Segredo! Toyota testa rival do City no Brasil

Apresentado como Scion iA, sedã vai ganhar emblema da Toyota. Mas atual cenário econômico fez as chances de venda aqui se tornarem remotas

Por Lucas Litvay // Fotos: Diogo Dias // Projeções: João Kleber Amaral

Não gosto de ser portador de más notícias. Mas aqui é inevitável.  Tenho novidades antagônicas para te contar sobre o sedãzinho que ilustra essa reportagem. Quando um cidadão diz que traz uma boa e uma má notícia, procuro antecipar aquela que me fará feliz. Serei coerente com você. Portanto, em primeiro, as boas novas apuradas pela reportagem da Car and Driver.

TÁ QUENTE

A Toyota, enfim, terá um carro para brigar diretamente com o Honda City. Não será o Vios tailandês nem o Yaris europeu e sendo mais minucioso, nem um Toyota de essência. O sedãzinho tem origem na Mazda e é um dos primeiros frutos da parceria entre as duas fabricantes firmada há três anos para aumentar a escala de produção e cortar custos de desenvolvimento. A base do modelo será a da nova geração do Mazda 2. Como Toyota ele ainda não tem nome. Como Scion (a submarca da Toyota voltada aos jovens americanos) virou iA e foi apresentado oficialmente no Salão de Nova York, em abril.

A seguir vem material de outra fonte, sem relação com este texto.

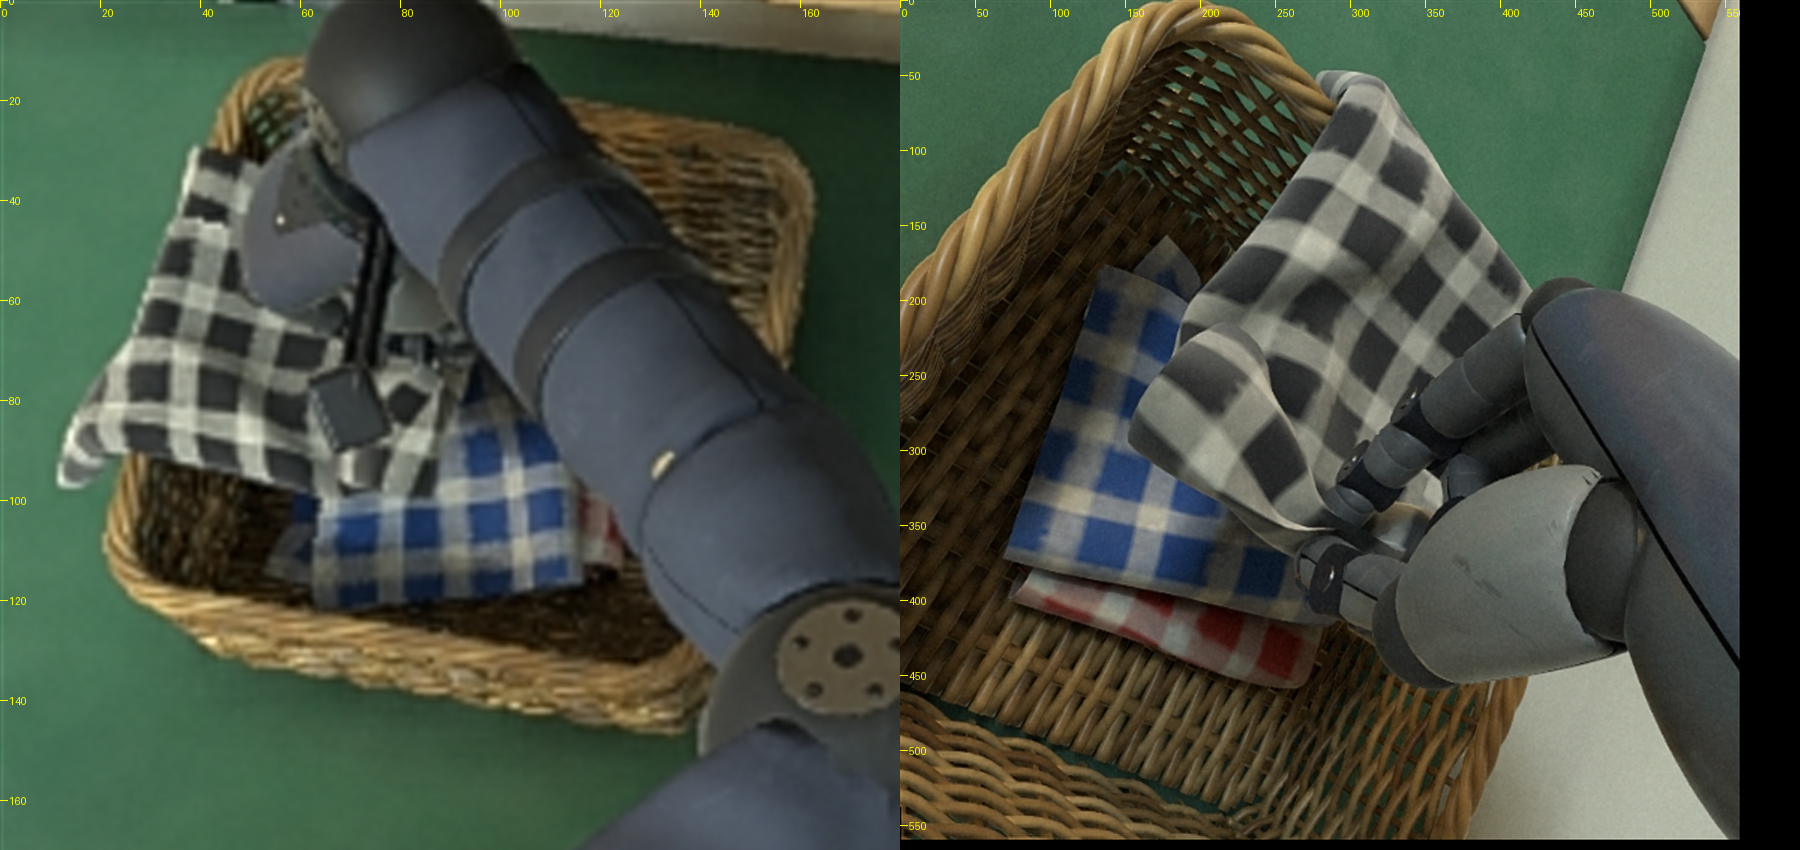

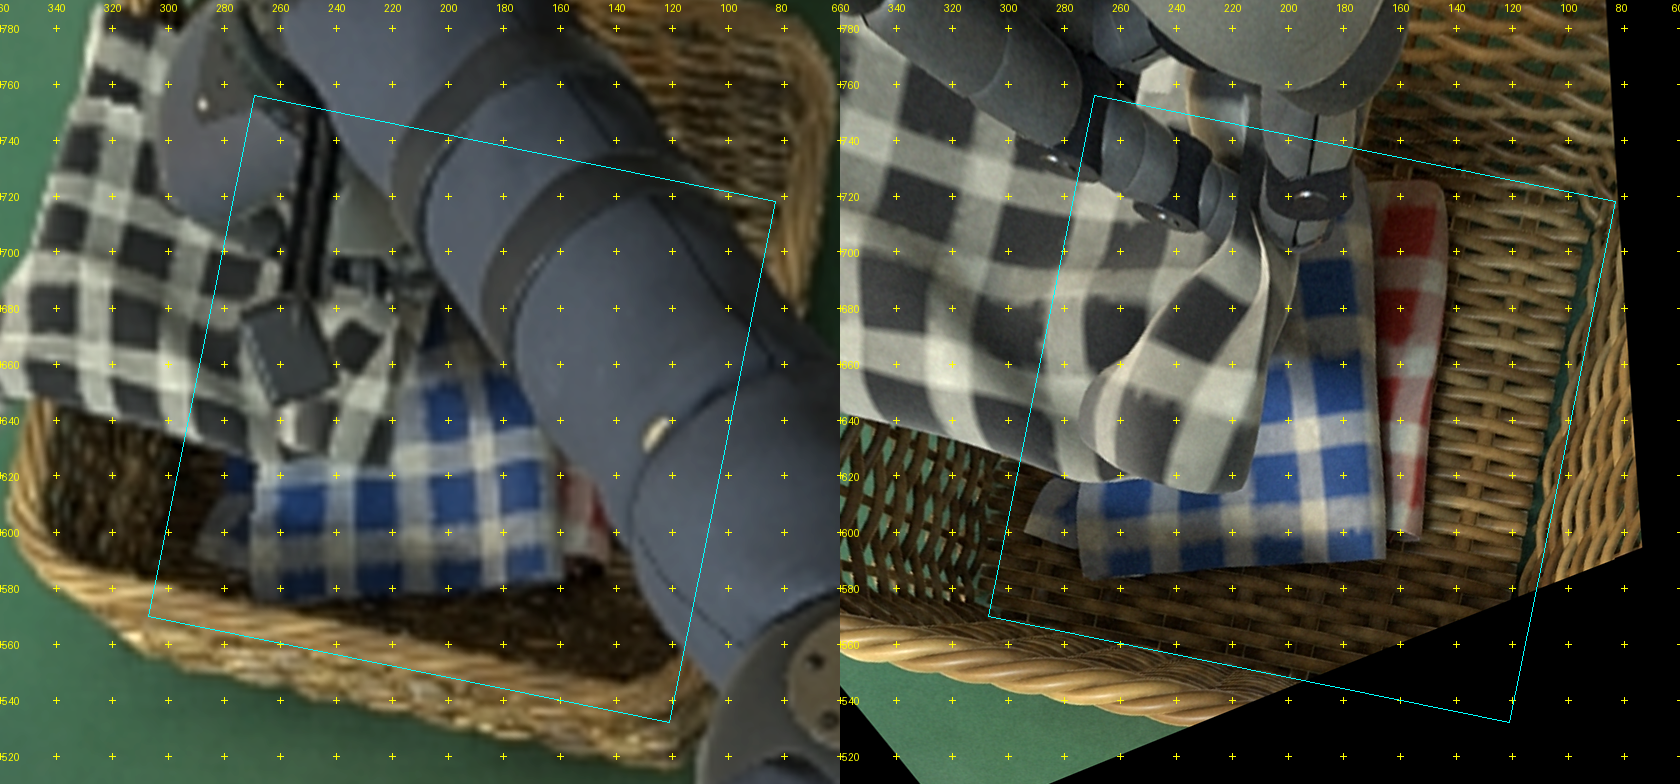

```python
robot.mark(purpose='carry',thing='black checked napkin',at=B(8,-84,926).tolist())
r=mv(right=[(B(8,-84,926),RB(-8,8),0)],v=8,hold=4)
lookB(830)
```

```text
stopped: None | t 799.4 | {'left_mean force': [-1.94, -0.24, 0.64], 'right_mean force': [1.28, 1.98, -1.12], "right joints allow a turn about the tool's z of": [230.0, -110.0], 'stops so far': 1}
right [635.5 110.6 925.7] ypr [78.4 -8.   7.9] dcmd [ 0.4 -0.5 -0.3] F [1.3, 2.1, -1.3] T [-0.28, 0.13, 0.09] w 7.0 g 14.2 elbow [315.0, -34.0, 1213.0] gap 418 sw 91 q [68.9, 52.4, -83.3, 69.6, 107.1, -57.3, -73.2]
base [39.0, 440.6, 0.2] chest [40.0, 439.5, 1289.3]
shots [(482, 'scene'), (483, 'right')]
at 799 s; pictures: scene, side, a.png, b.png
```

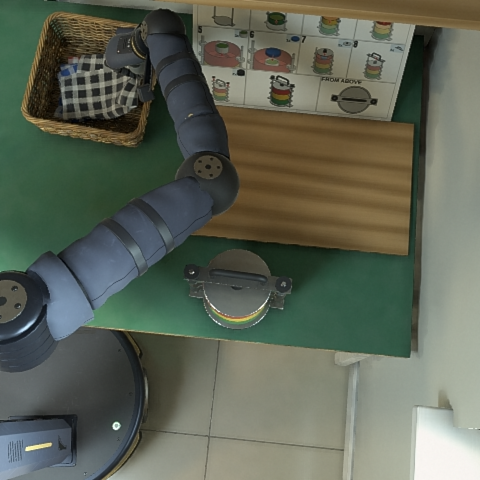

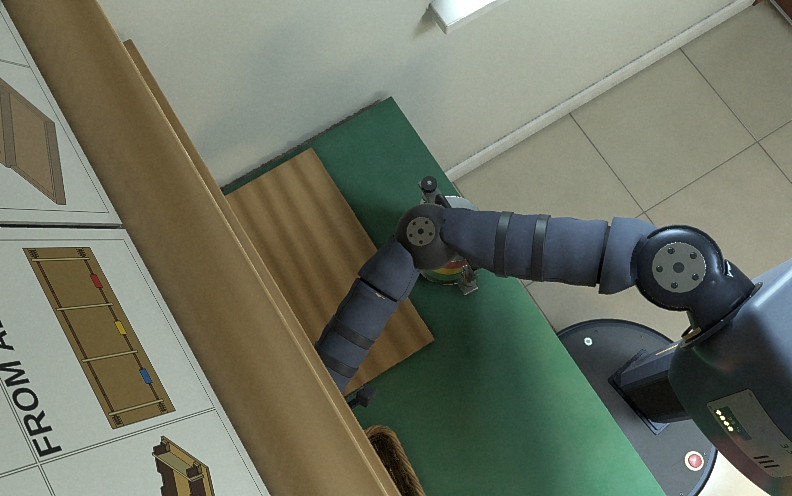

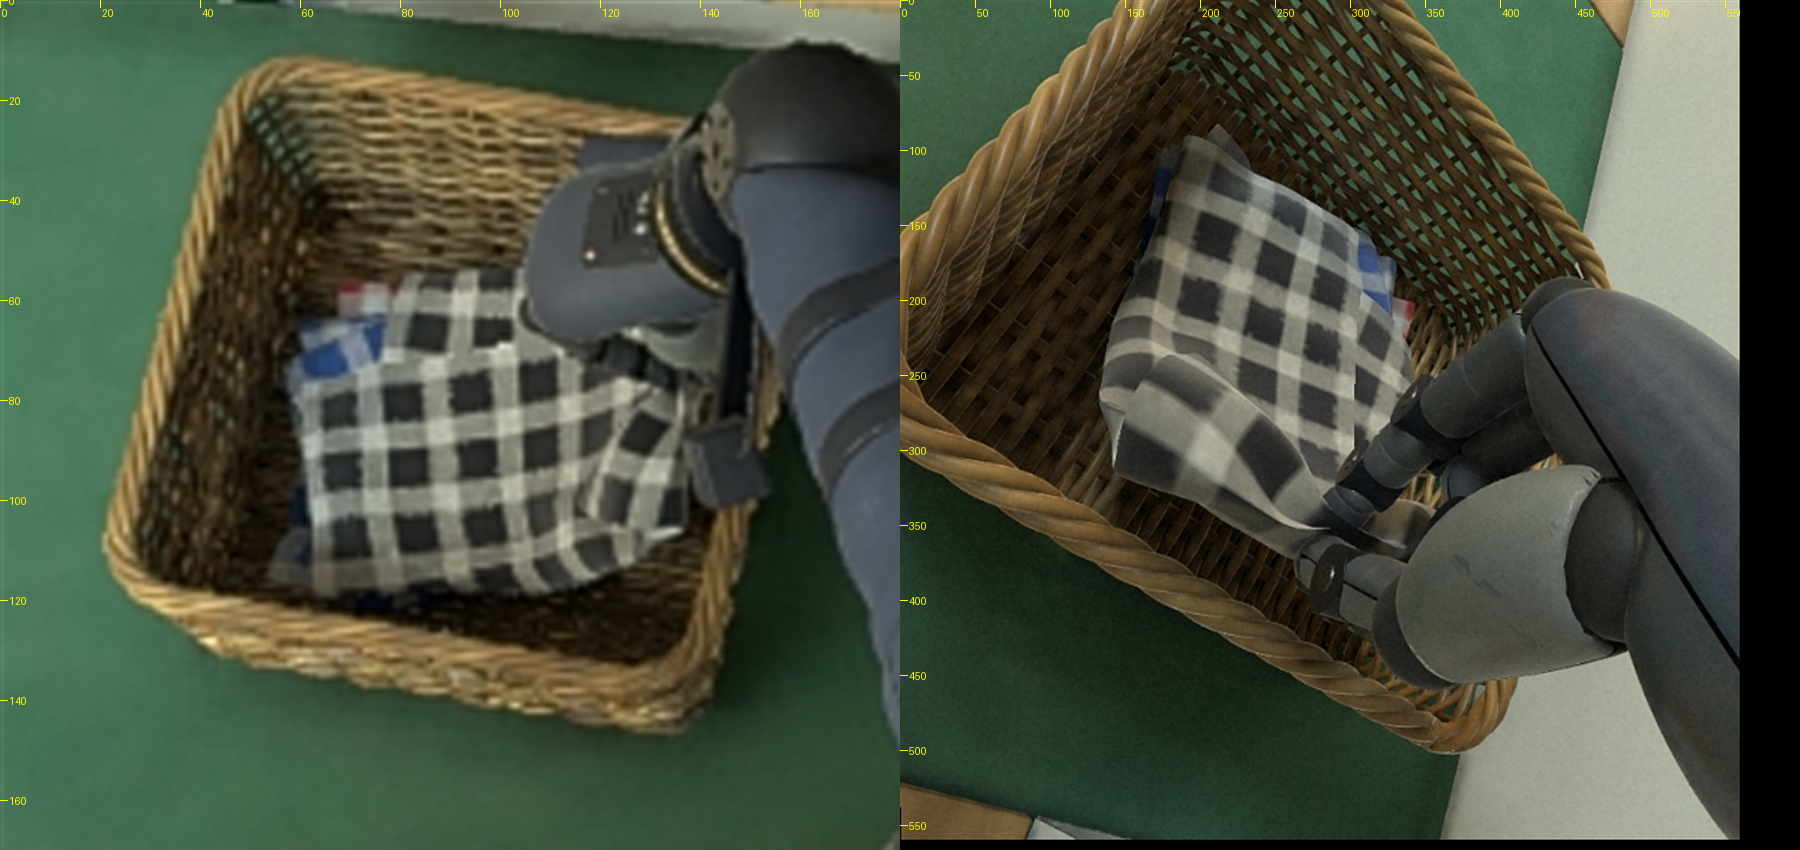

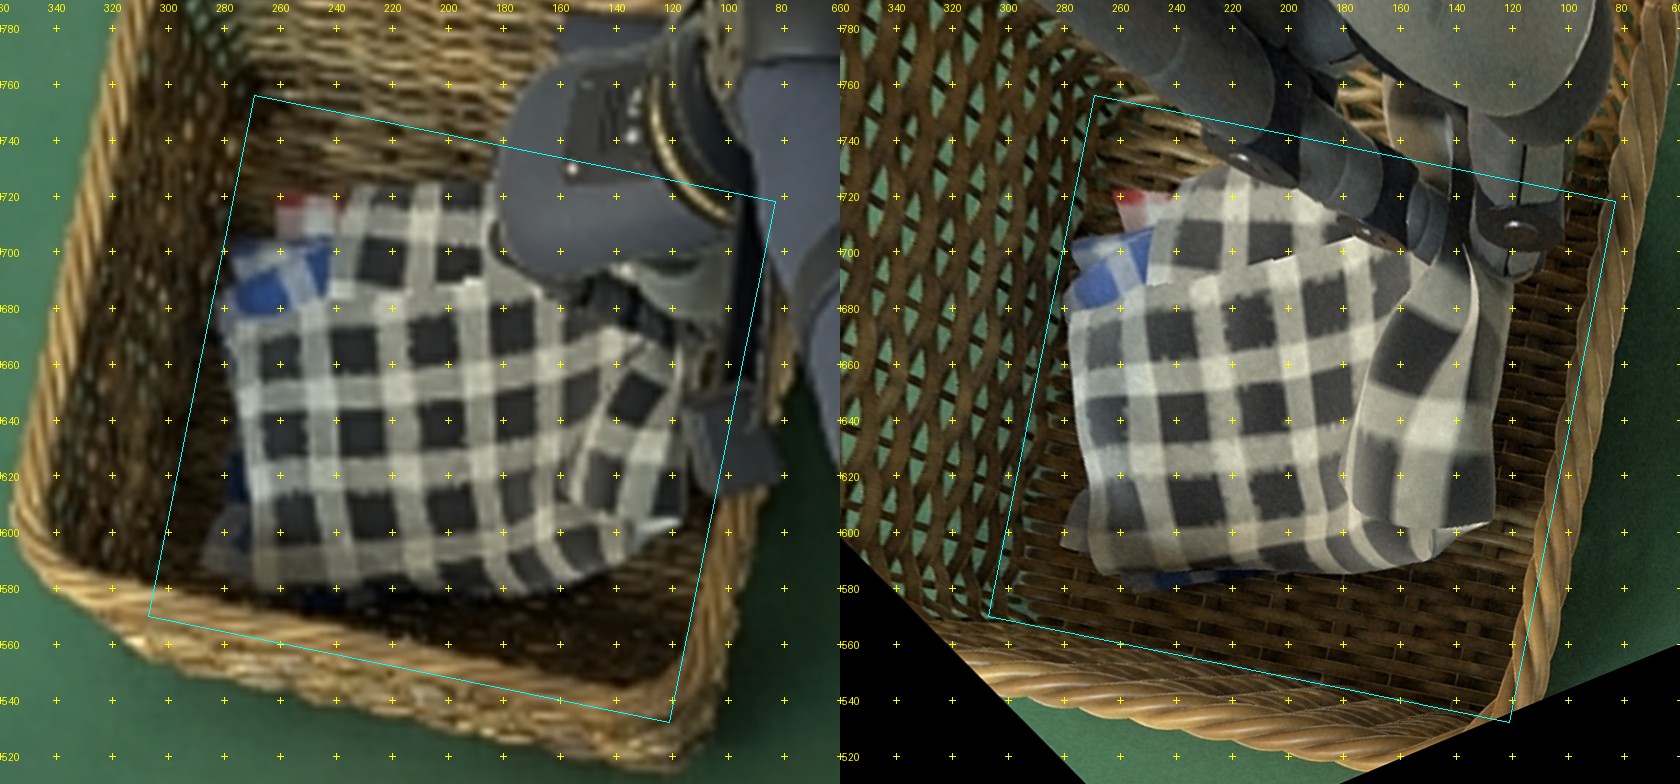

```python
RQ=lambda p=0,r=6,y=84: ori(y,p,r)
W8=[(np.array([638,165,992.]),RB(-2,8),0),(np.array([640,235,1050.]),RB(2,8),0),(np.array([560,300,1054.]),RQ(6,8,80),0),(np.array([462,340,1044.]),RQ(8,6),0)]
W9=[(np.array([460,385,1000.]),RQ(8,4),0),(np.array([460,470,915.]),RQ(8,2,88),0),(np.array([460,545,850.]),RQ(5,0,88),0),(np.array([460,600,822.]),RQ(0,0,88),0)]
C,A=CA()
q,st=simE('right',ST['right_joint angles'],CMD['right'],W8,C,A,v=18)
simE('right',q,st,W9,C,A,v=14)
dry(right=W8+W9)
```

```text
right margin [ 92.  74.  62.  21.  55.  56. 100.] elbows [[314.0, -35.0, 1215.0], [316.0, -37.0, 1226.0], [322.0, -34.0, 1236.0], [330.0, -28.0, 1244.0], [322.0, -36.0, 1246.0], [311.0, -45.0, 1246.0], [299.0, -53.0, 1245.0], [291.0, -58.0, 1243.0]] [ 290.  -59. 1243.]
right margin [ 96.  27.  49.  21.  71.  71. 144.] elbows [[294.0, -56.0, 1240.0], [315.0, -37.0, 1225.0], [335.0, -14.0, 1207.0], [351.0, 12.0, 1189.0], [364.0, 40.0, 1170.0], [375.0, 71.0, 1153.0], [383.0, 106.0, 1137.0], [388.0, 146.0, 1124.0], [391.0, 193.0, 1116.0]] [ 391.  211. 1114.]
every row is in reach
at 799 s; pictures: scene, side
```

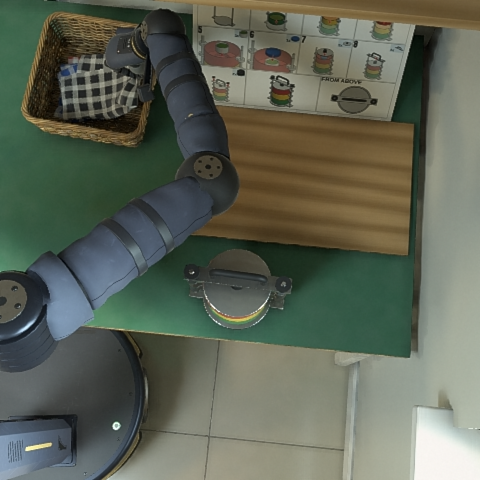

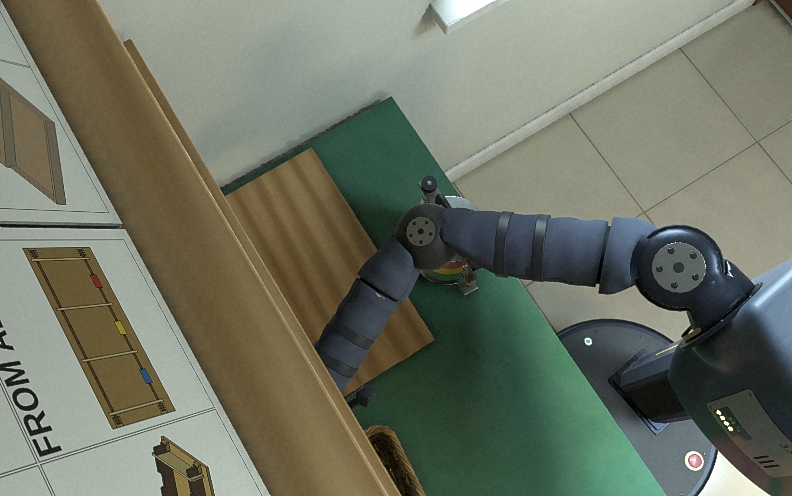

O sedã é ligeiramente mais curto que o City. São 4,32 metros de comprimento (ante 4,45 m do Honda) e 2,57 m de entre-eixos, apenas 3 cm a menos que no rival direto. O porta-malas tem capacidade de 410 litros e os bancos traseiros podem ser rebatidos no esquema  40/60. O motor é o 1.5 16V com duplo comando variável e injeção direta, também de origem Mazda. Ele rende 116 cv de potência e 15,1 mkgf de torque. Tanto na versão manual como na automática o câmbio tem seis marchas.


A lista de equipamentos é vasta e inclui piloto automático, partida por botão, tela touchscreen de 7 polegadas, GPS, câmera de ré e um sistema de pré-colisão em baixa velocidade com sensores a laser que detectam e previnem potenciais acidentes, minimizando o estrago quando a colisão não pode ser evitada. É tecnologia sofisticada e daquelas não vistas em carros deste segmento.

O projeto prevê sua produção em Salamanca, no México, onde a Mazda finaliza uma nova fábrica para produzir inicialmente 50 mil unidades por ano do modelo, podendo chegar a 140 mil – em boa parte destinada aos EUA. Por ser mexicano (e, portanto, não pagar Imposto de Importação, respeitando o acordo automotivo entre México e Brasil), a filial brasileira se interessou pelo modelo, que poderia chegar ao Brasil por cerca de R$ 55 mil na versão de entrada.


“No final do ano passado, entre novembro e dezembro, decidimos que venderíamos o carro no Brasil. Era o modelo ideal, tanto em proposta como em preço, para ocupar a lacuna entre o Etios e o Corolla”, diz uma fonte ligada à marca. “A estratégia era lançá-lo no segundo semestre deste ano. Por isso trouxemos algumas unidades para teste no País.” Uma delas foi flagrada pela reportagem de Car and Driver rodando próximo à sede da Toyota em São Bernardo do Campo (SP). “Mas aí as coisas mudaram...” É neste ponto que as más notícias surgem.

TÁ FRIO

“Para trazê-lo do México no regime de cotas [cada montadora tem o direito de importar determinada quantia de unidades sem pagar a taxa de 35%] fizemos consultas ao Inovar-Auto e descobrimos que o carro não se enquadra no regime por ser feito pela Mazda, marca não participante do programa.

E mais: o dólar disparou nesse começo de ano. Acima de R$ 3, se torna economicamente proibitiva a sua importação”, explica a fonte. Provocado a dar uma nota de 0 a 10 para as chances do sedãzinho mexicano ser vendido no Brasil, o interlocutor foi categórico: “com o atual cenário, só 3. A ideia [de trazê-lo] existe, mas as chances são remotas. Diria que ele respira com ajuda de aparelhos.”